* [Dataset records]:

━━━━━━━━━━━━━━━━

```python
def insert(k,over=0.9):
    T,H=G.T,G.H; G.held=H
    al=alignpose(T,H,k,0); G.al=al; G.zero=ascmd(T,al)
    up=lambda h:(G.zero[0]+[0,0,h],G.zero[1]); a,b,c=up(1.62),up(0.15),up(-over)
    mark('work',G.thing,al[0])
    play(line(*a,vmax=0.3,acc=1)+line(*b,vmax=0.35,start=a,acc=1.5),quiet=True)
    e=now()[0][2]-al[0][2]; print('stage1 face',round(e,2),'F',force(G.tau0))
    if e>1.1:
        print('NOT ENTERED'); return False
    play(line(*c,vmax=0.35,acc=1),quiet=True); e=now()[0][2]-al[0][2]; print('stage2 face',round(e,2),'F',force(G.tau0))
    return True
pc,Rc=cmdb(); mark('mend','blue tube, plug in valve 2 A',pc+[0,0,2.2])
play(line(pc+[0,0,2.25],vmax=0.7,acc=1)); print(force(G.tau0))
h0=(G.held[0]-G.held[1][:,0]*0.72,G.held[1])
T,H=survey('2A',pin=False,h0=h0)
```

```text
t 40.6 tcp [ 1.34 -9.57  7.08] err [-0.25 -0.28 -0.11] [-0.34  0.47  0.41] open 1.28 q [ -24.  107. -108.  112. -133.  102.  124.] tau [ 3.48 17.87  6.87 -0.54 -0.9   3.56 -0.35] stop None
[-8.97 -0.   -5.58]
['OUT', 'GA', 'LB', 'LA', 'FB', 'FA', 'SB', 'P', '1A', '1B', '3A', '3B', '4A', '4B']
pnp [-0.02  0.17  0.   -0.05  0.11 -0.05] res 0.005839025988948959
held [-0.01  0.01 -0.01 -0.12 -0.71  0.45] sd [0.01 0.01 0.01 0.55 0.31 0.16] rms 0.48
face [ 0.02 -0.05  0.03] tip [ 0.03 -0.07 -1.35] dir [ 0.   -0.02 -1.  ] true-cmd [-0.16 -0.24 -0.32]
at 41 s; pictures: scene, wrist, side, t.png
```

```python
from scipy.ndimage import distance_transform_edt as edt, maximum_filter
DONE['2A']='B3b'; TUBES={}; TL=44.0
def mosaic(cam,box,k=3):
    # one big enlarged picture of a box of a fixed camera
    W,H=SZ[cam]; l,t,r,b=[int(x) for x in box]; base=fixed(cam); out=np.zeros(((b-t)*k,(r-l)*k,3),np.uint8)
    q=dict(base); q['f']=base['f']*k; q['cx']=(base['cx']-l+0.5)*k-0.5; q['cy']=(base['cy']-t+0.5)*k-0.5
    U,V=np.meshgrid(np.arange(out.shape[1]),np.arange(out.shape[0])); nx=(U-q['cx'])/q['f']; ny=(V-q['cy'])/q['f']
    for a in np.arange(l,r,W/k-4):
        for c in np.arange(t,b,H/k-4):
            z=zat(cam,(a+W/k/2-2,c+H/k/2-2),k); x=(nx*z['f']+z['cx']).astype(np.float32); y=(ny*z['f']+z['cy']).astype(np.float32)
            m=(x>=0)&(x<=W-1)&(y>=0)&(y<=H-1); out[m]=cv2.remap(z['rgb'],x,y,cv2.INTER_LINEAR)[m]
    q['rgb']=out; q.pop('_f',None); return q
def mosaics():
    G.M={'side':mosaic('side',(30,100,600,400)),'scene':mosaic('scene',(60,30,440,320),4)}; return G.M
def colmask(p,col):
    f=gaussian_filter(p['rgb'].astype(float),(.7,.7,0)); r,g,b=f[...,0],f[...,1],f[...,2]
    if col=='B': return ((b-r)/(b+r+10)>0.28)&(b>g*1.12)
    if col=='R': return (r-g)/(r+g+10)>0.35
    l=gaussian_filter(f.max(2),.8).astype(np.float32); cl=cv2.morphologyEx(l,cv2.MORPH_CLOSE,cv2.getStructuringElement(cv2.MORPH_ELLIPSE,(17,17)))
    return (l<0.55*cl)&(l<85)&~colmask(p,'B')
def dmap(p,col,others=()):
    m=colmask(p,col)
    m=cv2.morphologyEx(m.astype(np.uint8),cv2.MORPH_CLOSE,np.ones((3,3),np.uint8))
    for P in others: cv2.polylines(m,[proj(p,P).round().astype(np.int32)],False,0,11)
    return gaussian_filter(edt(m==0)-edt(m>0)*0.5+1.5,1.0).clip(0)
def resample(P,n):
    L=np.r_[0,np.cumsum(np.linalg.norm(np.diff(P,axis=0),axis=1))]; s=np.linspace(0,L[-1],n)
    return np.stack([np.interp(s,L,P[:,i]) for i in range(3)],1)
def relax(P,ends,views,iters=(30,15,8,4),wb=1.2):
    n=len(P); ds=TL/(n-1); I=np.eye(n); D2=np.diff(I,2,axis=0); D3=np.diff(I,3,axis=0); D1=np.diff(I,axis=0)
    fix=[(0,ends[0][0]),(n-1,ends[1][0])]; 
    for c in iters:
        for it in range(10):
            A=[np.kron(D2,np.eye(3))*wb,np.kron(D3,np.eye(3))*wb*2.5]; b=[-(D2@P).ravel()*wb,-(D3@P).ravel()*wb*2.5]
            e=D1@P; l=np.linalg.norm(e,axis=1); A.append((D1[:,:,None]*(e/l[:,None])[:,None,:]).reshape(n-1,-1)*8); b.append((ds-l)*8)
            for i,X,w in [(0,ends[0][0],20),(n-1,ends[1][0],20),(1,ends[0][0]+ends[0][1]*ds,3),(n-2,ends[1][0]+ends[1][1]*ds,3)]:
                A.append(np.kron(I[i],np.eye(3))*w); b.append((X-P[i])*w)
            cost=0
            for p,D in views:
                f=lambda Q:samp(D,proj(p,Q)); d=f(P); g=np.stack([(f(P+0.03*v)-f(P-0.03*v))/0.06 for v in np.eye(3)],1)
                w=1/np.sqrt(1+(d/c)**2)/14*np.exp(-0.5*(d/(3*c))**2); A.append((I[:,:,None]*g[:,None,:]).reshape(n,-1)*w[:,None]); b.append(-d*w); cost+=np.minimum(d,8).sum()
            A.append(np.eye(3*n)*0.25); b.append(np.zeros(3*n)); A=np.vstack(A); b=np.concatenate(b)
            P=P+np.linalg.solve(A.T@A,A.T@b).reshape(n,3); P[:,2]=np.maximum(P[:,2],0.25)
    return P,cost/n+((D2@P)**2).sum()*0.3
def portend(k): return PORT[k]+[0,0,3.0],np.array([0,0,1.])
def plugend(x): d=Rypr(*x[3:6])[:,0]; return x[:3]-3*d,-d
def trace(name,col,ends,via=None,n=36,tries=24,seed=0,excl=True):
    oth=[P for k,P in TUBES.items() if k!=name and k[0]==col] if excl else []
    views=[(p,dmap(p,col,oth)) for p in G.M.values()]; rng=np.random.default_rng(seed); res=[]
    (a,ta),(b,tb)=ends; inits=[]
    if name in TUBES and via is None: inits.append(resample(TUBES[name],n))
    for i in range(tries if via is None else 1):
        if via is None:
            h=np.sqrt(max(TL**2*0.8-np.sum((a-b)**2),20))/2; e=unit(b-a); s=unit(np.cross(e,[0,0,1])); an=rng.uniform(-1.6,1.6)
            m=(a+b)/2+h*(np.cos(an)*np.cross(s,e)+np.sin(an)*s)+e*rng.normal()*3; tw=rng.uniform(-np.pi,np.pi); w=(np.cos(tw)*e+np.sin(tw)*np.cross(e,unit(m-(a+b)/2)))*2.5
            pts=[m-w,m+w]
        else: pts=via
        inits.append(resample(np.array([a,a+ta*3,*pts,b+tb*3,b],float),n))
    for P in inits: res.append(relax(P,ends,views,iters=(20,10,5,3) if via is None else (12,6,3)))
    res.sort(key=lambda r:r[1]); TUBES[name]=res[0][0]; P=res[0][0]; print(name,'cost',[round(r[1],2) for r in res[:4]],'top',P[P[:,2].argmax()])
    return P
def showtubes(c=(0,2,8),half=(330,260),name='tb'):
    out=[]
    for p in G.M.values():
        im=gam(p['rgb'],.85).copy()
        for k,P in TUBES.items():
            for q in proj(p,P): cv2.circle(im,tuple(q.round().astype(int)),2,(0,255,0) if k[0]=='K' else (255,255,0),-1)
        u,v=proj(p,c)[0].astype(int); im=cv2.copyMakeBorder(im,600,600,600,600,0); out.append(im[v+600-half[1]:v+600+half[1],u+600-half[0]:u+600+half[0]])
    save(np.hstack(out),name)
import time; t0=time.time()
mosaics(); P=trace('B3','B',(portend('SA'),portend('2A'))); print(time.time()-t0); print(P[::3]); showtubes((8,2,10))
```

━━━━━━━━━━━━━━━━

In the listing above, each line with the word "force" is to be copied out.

    e=now()[0][2]-al[0][2]; print('stage1 face',round(e,2),'F',force(G.tau0))
    play(line(*c,vmax=0.35,acc=1),quiet=True); e=now()[0][2]-al[0][2]; print('stage2 face',round(e,2),'F',force(G.tau0))
play(line(pc+[0,0,2.25],vmax=0.7,acc=1)); print(force(G.tau0))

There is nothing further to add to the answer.